あれから数分後、俺達は廃ビルを出て、公園に向かっていた。
何故?それはその公園は現在悪魔達のたまり場である可能性が高いからだ。
まず、俺達が倒した悪魔達は皆その公園の方角から来ている、次にその公園で黒い服を着た男を見たと言う報告を住民方に聞いた、最期に聖銀弾のような薬品を使って造る物は広い所で行わないと事故を起こす可能性があるからだ。

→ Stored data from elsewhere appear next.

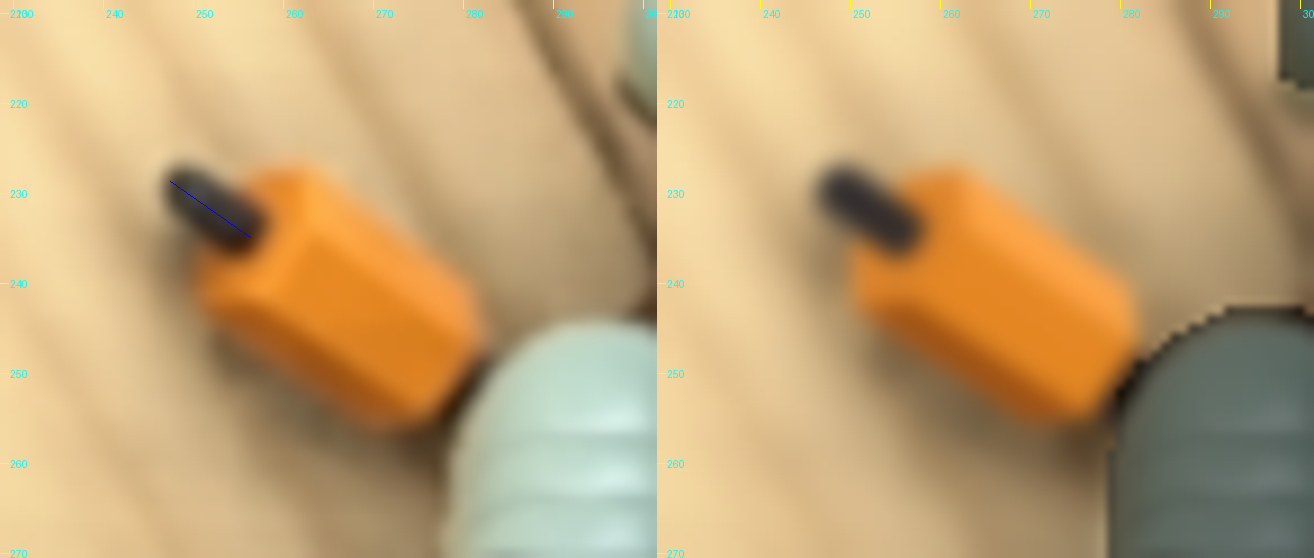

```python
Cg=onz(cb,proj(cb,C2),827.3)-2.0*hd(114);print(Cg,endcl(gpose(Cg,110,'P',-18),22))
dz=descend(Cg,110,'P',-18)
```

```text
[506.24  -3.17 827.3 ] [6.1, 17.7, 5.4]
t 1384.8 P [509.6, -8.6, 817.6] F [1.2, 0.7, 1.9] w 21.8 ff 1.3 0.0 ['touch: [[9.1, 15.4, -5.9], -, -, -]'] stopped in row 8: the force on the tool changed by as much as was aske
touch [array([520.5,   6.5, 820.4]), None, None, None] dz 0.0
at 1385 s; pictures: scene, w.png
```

だから公園にもしかしたら、と思って俺達は向かっていた。
幸か不幸か、はたしてそこには一人の黒い服を着た男がいた。
「いた!おいお前、何をしている!」
「ちっ!もうバレたか!」
黒い服の男は呟く。
「生憎、貴様らの相手をしている暇は私には無いのでね、ファントム!」
男が叫ぶと、何もない空間からワニの頭を持った悪魔が出てきた!
「後は任したぞ、私は例の場所に向かう」
「御意」
ファントムにその場を任し、黒い服の男が消えた。
「ハッ!待て!」
「城助!先にこいつを!!」
そうだった!俺は一度黒い服の男を諦め、ファントムと向かい合った。
ファントム、幻影の名を持つ中位悪魔、普通の召喚師が喚べる代物ではないが確かにこの場にいる、その事が俺に恐怖を抱かせた。
「あの黒服を逃がしたら不味い、行くよ城助!」
ハイルが叫ぶ、俺はそれに相づちをうつ、戦闘が始まる寸前だった。
「ふん、こんな餓鬼の相手にこの俺が喚ばれるとはな・・・」
ファントムは心底嫌そうな顔をした。
「あ、そう・・・生憎私はあんたに餓鬼呼ばわりされるほど弱くはないよ!」
ハイルはそう叫び、胸元から雷龍を引き抜き、ファントムに斬りかかる!
その様はまさに稲妻のごとし、僅か約0.1~2秒の事だった。
しかし、ファントムはこれを冷静に対処、身体を捻り回避し、回避時の勢いを使いハイルの背中に凄烈な一撃を食らわそうとした。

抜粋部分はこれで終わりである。